No fun Kerfe. Based on a nightmare I had recently following my heart operation.
a very real and dramatic expose … much healthier to write it out Rob! Love this LC song, thanks
Thank you and you are welcome Kate. Always love me some Leonard! 😉
Nightmares are no fun!
‘in the spreading saffrons
and corals of dawn
I begin painting
deep indigo’ ~ love this hopeful stanza!
There is usually an ending the was necessary to have observed Carol.
A well wrtten poem, Rob. Nightmares are very unsettling and sometimes traumantic. I hope your rest is more peaceful. Your writing havens sounds like a great place to gather your thoughts together!
Thank you Dwight. I actually have felt better since the heart operation. Those new stents have made a true difference.

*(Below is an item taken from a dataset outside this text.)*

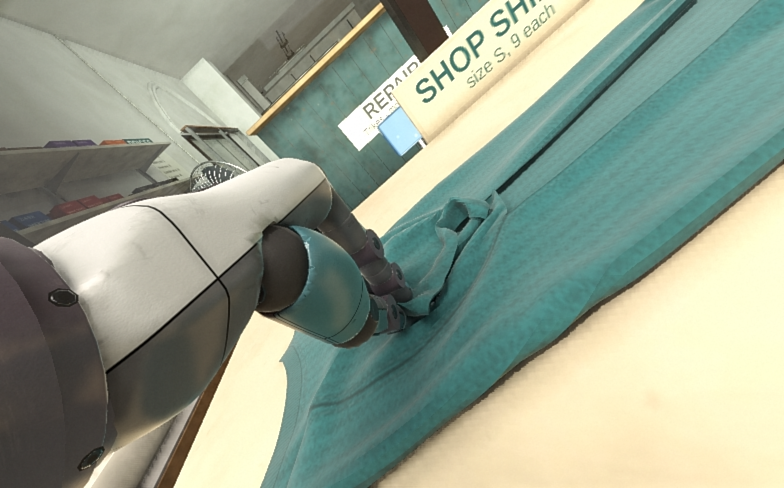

I could feel this nightmare, Rob. I often wake from unsettling dreams and I write it all down in my journal. It def makes for night sweats and heart palpitations. If you ever need to talk about a dream I would be happy to walk you through it.

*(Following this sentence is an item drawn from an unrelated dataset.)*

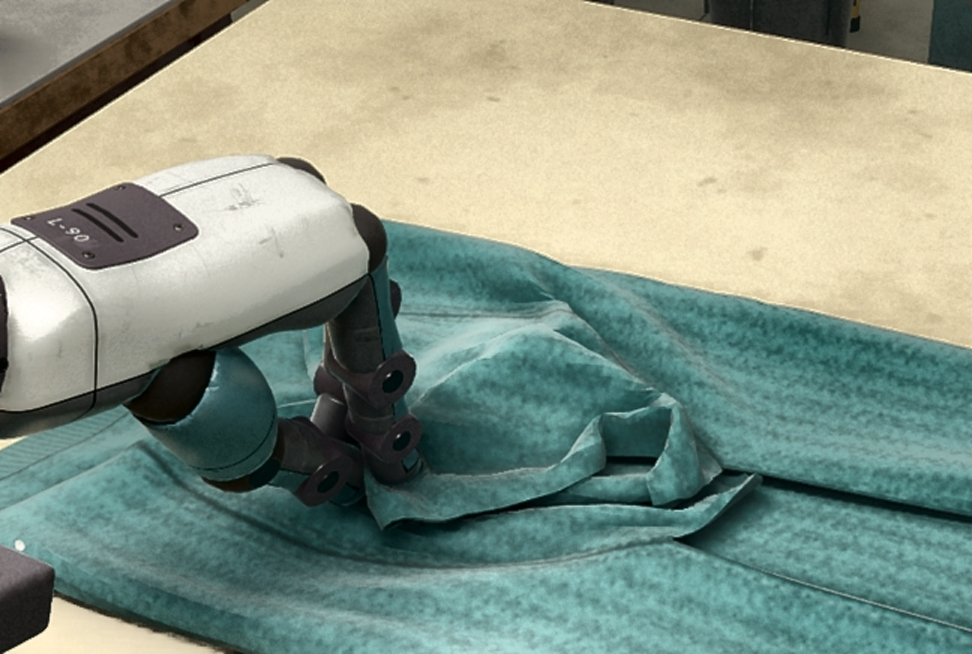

Thank you for the kind and generous offer True. I use my dreams as a type of self analysis, and as the plots for many of my poems.
Rob, I often use tidbits of dreams in my poetry. Sometimes to work through the dream process or to bring honor to the dream. ‘Only the dreamer can decipher the meaning in relations to his/her life’. But, sometimes it’s therapeutic to walk through it with someone. I believe you have it covered, my friend! Keep writing,
I will, thsnk you True? 🙂
Wonderful, Rob! Writing can provide great solace in times of deepest darkness.
Yes it can Ingrid! 🙂
What a nightmare! I love crows, but it would be frightening to be attacked by them. But I think your mind gave you an apt metaphor.

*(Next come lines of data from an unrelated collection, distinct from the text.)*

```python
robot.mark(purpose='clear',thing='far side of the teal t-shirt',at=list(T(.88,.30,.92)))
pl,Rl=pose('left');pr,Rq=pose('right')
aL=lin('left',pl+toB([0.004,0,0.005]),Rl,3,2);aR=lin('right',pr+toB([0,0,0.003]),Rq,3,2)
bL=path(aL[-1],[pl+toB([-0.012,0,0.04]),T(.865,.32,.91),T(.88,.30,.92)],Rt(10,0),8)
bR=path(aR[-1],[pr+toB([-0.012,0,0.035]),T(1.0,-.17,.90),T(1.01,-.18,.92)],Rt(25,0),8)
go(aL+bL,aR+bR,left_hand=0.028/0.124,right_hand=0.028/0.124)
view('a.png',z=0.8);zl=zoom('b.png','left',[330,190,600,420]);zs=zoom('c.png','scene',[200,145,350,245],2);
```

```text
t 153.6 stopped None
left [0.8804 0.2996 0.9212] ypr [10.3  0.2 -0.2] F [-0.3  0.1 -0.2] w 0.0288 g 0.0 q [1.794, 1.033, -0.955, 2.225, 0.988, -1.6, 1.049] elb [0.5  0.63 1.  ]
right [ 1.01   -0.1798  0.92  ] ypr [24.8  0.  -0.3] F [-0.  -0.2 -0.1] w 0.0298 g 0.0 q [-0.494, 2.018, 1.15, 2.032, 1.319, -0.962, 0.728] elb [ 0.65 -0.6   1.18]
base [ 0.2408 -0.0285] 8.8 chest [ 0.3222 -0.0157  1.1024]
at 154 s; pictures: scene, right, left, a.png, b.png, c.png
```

Leonard Cohen is always perfect, and writing is a wonderful release.
I you Merril. I have always beed drawn to Leonard’s music and poetry.
Wow, wow, wow! This is deliciously dark and resonant, my friend. I especially relate to; “melancholy greys/fear’s dark ebony/the purples of pain/blood red of anger/the violet of regret and sorrowful blues.” 🙂 You rocked the prompt!
Thank you Sanaa, pleased this reached you… 🙂
Pulling yourself out of the nightmare, by the power of your words. This is a beautiful journey through both our private and our public terrors today, into a place of beauty.
Thank you Zan! And I am pleased both the personal inner essence, and the societal reflections resonated with… 🙂
That is a nightmare, alright! Almost feels a bit Hitchcock The Birds.
Probably subconsciously influenced by that movie JYP, Hitchcock being a favorite of mine… 🙂
Really vivid to use those corvid in your nightmare…. hope you are all getting better
Thank you Bjorn. I am feeling much better. 🙂
Writing always helps! Such a dark nightmare, beautifully worded, Rob.
LC is always a perfect choice.
Thank you Punam. Always love me some Leonard… 🙂
Awful nightmare, Rob. I like the way you slowly come out of it, ending with colors of hope.